If the Dollar stays firm, gold may find it difficult to recover even with war headlines. If the Dollar weakens after softer U.S. data or if yields fall, gold may finally stabilize.

For now, the Dollar remains one of the key drivers of the entire market.

Where We Are Now

Markets are no longer pricing a clean path to peace.

They are pricing a dangerous middle ground where the U.S. is increasing military pressure while still trying to push Iran toward a deal.

That creates confusion.

If the strikes are seen as a short, sharp campaign to force negotiations, markets may eventually calm down.

But if Iran retaliates against U.S. assets, Gulf infrastructure or shipping lanes, the situation could quickly move into a wider regional conflict.

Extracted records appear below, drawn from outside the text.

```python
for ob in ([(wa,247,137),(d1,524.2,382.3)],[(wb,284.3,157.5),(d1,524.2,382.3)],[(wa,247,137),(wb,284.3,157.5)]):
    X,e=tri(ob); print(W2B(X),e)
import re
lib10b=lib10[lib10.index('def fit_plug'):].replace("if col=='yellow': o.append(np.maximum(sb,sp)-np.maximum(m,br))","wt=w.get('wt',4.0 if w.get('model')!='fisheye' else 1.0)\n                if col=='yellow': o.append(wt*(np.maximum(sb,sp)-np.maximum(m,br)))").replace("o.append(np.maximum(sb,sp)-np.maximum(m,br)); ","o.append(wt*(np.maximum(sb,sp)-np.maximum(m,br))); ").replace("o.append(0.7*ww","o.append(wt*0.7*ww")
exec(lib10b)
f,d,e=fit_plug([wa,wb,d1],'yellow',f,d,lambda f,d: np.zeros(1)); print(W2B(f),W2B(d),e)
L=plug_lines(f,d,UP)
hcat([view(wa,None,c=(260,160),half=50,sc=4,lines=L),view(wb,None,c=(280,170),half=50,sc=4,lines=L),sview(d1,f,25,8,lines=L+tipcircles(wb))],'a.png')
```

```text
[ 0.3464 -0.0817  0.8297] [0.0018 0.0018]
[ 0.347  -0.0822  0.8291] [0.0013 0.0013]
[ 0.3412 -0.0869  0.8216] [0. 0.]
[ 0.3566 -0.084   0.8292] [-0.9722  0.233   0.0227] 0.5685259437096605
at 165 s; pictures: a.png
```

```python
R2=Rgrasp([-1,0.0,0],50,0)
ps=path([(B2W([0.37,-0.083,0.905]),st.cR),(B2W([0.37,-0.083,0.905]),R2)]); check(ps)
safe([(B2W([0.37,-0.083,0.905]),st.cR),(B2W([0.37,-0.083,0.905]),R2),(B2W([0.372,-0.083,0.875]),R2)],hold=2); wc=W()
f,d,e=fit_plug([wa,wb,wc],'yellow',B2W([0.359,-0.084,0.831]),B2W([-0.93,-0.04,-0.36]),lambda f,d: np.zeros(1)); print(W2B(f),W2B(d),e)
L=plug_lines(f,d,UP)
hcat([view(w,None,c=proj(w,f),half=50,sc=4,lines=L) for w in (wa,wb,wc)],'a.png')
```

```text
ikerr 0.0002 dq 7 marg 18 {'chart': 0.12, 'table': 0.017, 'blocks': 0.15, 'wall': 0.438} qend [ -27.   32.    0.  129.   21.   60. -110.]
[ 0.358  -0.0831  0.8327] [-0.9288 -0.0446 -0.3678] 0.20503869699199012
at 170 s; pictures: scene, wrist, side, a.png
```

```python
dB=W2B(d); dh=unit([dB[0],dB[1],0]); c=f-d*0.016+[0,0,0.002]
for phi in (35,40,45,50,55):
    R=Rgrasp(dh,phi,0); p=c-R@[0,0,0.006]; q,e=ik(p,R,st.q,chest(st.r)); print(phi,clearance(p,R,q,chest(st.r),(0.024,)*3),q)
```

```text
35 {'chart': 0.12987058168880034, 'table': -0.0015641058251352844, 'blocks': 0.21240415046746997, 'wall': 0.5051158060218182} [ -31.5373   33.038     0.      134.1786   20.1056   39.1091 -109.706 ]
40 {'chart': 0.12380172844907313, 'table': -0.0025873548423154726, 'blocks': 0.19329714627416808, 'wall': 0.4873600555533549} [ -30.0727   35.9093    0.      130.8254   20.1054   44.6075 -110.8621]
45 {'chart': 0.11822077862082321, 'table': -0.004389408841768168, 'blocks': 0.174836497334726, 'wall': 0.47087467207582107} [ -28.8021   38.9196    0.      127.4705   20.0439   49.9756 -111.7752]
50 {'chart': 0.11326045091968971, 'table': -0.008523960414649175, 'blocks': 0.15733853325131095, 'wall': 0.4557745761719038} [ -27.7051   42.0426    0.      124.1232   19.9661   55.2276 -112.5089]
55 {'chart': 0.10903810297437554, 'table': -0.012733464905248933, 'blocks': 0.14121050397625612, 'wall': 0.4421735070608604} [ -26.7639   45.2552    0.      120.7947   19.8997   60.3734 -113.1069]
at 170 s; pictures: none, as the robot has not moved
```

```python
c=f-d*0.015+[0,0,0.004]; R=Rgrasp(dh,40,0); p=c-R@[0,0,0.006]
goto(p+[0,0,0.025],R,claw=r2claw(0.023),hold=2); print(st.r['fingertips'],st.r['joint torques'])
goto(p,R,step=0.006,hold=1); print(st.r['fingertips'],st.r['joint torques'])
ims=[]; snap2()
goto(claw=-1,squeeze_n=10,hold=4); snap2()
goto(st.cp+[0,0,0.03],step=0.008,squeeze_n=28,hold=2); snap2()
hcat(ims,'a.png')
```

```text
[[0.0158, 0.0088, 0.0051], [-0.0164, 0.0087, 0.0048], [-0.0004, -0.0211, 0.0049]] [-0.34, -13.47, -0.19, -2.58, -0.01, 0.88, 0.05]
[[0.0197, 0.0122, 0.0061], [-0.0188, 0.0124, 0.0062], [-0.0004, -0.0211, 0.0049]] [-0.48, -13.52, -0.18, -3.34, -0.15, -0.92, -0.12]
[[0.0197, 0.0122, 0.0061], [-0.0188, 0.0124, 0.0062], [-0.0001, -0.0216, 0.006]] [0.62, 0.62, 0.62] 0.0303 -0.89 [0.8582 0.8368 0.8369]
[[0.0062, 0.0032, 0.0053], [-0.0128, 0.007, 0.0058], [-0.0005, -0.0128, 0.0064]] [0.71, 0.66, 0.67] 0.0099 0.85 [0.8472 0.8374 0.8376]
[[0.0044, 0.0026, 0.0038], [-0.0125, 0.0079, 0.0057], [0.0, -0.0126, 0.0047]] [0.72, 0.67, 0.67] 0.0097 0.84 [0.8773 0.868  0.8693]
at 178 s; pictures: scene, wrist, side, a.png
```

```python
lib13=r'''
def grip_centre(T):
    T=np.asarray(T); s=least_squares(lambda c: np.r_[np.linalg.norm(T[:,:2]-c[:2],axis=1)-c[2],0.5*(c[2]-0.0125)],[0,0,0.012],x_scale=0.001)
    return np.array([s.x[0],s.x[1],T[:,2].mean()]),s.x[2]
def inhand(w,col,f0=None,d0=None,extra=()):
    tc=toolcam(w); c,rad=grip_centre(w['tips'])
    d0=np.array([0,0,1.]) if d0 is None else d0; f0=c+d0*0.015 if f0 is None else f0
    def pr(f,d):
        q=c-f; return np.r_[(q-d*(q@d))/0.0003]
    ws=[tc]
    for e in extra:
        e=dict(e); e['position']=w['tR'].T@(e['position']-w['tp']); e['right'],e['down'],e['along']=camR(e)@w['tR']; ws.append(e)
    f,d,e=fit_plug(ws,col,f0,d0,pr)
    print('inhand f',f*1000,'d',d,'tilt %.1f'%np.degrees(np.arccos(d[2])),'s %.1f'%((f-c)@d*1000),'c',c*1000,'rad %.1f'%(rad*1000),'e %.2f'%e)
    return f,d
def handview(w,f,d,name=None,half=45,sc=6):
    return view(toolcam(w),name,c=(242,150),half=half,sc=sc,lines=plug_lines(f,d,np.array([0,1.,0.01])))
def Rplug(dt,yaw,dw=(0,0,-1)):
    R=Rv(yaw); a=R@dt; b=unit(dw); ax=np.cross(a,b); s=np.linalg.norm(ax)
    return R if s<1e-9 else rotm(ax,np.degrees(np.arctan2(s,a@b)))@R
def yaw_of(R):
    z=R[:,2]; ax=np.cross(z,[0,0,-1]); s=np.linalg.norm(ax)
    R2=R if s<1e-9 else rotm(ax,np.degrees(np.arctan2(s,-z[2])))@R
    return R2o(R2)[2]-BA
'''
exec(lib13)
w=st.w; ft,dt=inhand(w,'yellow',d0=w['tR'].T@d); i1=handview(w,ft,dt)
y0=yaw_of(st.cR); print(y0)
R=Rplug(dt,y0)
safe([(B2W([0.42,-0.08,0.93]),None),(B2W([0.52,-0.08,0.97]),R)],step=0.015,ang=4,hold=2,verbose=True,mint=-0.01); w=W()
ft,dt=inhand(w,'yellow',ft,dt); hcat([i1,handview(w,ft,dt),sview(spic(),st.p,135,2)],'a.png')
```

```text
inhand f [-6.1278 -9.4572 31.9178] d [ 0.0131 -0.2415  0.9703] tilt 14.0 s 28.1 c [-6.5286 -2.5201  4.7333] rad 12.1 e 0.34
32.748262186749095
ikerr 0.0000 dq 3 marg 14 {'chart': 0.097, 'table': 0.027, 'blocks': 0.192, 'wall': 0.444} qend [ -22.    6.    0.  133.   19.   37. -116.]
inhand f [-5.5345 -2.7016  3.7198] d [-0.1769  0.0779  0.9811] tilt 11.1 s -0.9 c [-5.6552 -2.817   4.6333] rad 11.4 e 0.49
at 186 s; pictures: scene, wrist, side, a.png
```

This is why traders should expect volatility to remain high.

What to Expect Next

The next moves will depend on four major factors.

First, whether Iran retaliates directly. A major retaliation could push oil higher, weaken equities and possibly bring gold buyers back.

Second, whether Hormuz traffic is disrupted. Any tanker incident or shipping restriction could quickly increase the oil risk premium.

Third, whether U.S. strikes continue or stop. If strikes end quickly, markets may stabilize. If they expand, volatility can rise further.

Fourth, whether the Dollar and Treasury yields remain strong. If they stay firm, gold may remain under pressure even with war headlines.

BonusPips View

Markets are extremely confused right now because they are trying to price war, diplomacy, inflation and liquidation at the same time.

Oil is reacting directly to supply risk and Hormuz uncertainty. Stocks are under pressure because war headlines and higher oil prices hurt risk sentiment. The Dollar remains supported because investors still see it as a safe-haven and yield-backed currency.

Gold is the most important signal.

Gold is not rising with war risk. It is falling hard. That tells us the market is currently more focused on the Dollar, yields and forced selling than traditional safe-haven demand.

From the recent $4,700–$4,800 area, gold has already fallen roughly $700–$800, or around 15%–17%. From the larger spike high near $5,600, the decline toward $4,000 is close to 28%–29%.

That is a major technical and psychological breakdown.

The key message is simple:

The war is supporting oil, but it is not saving gold.

Gold now needs either a weaker Dollar, falling yields, or a much stronger safe-haven shock to recover. Until that happens, the $4,000 level becomes the most important line in the market.

If $4,000 holds, gold may attempt a short-term bounce.

If $4,000 breaks, the sell-off can deepen quickly.